C'est une idée séduisante sur le papier, mais catastrophique en pratique. Annuler la dette détenue par la BCE ? Cela reviendrait à détruire la confiance dans l'euro. Annuler la dette privée ? C'est la ruine des épargnants et la fin de toute possibilité pour l'État d'emprunter à nouveau pendant des décennies. Personne ne prête de l'argent à quelqu'un qui a déjà décidé de ne pas rembourser. Ce serait un suicide économique pur et simple.
L'essentiel : sortir de l'impasse sans tout casser
Honnêtement, c'est flou. Il n'y a pas de solution magique qui ne ferait pas de mécontents. Pour réduire la dette, il n'y a que trois leviers : augmenter la croissance, réduire les dépenses ou augmenter les impôts. On a déjà poussé le levier des impôts au maximum. La croissance ne se décrète pas dans un bureau ministériel. Il ne reste donc que la baisse des dépenses, ce que les politiciens français appellent pudiquement "le courage budgétaire", mais que personne ne veut vraiment appliquer par peur des prochaines élections.
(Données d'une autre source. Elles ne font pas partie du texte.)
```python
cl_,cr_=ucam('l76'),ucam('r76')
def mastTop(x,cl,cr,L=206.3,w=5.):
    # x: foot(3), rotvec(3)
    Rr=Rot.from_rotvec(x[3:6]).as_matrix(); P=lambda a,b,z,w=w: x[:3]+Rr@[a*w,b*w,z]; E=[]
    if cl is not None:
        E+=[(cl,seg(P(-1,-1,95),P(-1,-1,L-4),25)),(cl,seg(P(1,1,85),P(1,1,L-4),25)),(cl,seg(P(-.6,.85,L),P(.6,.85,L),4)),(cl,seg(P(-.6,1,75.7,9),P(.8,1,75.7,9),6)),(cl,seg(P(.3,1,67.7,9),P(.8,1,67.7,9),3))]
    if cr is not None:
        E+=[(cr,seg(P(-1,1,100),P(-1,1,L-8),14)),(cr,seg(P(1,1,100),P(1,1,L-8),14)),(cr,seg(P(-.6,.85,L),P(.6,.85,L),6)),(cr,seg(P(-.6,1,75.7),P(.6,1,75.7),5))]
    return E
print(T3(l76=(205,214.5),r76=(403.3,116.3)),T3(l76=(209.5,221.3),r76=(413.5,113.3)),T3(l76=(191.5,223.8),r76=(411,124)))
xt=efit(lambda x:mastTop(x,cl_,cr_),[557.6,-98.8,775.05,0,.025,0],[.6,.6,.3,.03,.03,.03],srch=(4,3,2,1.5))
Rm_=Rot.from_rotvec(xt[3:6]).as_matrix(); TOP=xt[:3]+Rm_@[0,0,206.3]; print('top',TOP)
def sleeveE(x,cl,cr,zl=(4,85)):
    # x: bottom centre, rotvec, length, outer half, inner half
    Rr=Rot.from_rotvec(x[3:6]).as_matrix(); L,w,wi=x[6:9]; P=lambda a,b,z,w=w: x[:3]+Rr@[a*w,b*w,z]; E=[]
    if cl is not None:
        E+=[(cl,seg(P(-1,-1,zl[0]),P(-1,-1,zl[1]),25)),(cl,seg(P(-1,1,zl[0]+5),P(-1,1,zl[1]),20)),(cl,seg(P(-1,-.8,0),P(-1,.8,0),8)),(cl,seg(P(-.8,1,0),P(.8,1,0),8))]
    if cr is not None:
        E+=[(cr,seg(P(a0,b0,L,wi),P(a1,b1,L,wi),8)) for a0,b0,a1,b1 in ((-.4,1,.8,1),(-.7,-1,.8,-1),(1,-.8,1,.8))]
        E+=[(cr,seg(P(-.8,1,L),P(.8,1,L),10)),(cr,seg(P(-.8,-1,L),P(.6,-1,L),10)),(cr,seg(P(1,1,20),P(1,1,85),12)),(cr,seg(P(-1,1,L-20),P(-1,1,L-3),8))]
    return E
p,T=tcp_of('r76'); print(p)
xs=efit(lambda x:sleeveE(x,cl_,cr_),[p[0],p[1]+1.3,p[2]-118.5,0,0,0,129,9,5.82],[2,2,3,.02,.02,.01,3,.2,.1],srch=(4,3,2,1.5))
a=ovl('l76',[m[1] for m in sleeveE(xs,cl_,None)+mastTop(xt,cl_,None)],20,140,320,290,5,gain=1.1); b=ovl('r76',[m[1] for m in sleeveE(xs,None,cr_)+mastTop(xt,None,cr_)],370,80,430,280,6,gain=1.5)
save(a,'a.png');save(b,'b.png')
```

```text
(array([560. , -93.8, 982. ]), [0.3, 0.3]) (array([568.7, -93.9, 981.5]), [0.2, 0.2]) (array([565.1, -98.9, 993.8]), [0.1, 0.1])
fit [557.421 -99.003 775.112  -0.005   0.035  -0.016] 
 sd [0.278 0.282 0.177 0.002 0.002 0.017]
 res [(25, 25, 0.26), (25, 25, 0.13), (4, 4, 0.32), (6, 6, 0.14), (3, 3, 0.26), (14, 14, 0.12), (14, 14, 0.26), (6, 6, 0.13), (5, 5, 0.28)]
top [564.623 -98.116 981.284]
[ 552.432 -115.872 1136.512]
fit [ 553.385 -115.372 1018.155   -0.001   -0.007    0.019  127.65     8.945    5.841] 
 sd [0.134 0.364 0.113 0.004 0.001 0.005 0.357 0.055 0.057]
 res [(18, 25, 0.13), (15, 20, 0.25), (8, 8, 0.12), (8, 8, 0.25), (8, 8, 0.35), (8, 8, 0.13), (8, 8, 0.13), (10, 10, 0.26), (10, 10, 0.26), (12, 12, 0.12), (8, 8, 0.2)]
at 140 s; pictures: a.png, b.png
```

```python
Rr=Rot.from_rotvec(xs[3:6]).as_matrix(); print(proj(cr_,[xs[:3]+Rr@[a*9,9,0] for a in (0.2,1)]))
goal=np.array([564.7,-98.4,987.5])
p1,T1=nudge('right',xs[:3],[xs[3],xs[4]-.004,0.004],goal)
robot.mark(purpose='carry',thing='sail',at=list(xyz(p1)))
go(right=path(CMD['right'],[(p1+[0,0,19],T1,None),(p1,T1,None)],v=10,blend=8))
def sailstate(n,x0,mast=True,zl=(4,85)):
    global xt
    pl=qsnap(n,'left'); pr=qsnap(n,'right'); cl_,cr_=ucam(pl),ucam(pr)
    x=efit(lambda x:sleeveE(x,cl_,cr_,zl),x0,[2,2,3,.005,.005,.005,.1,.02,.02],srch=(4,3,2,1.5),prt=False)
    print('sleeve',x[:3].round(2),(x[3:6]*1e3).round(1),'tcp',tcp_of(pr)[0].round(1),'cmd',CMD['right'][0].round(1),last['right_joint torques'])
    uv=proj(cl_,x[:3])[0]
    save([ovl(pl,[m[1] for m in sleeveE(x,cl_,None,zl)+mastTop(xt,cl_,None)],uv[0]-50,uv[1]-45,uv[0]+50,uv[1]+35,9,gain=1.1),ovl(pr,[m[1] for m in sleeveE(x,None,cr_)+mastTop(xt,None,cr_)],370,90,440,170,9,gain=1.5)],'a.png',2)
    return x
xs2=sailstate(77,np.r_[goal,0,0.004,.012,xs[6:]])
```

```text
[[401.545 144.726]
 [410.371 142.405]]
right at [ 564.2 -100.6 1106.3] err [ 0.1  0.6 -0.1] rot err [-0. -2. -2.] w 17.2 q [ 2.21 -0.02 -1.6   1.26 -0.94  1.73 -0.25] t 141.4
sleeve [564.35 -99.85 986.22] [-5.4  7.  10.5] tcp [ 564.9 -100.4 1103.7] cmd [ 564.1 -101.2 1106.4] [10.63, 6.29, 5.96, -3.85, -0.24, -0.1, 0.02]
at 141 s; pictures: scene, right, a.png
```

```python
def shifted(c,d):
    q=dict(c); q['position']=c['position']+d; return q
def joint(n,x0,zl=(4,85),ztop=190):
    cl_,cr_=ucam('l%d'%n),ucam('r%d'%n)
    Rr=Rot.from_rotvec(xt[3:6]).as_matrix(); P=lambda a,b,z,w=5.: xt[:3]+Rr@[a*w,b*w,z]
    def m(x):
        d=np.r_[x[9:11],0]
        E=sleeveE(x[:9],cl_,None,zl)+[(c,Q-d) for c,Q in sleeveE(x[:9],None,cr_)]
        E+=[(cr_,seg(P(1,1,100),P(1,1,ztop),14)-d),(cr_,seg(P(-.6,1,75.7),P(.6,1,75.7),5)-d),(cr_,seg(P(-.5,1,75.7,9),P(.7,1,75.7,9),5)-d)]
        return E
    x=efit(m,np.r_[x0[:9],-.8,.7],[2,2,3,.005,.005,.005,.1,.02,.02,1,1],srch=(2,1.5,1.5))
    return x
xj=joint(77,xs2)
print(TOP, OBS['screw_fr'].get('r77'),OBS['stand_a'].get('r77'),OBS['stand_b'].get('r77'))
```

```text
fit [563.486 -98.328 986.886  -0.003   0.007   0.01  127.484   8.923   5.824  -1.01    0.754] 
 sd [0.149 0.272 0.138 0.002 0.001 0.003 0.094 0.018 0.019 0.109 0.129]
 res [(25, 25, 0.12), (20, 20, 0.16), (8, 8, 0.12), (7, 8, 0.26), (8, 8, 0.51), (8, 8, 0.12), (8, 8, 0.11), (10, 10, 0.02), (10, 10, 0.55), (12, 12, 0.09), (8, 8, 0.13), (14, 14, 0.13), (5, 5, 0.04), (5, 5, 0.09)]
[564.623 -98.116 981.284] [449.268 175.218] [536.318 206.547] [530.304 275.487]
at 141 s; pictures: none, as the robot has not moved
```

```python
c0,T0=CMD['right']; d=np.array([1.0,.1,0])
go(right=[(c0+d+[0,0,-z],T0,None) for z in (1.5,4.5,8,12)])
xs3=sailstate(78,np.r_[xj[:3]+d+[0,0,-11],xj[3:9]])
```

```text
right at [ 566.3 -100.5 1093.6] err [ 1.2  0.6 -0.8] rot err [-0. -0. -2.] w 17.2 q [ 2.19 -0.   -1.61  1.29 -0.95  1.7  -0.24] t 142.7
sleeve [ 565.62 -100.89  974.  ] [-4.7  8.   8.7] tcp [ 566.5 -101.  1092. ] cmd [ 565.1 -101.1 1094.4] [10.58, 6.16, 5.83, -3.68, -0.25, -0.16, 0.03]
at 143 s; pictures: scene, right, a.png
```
Je reste convaincu que la France a les moyens de s'en sortir, mais cela demande une honnêteté intellectuelle que l'on n'a pas vue depuis longtemps. Il faut expliquer aux citoyens que l'État ne peut plus tout prendre en charge. C'est une pilule amère, certes. Mais c'est le prix à payer pour que nos enfants ne passent pas leur vie à rembourser les vacances et les services publics de leurs parents. Le statu quo n'est plus une option, car les marchés financiers, eux, n'ont pas d'états d'âme. Ils finiront par trancher à notre place si nous ne prenons pas les devants. Et croyez-moi, leur verdict sera bien plus sévère que n'importe quelle réforme courageuse décidée à Paris.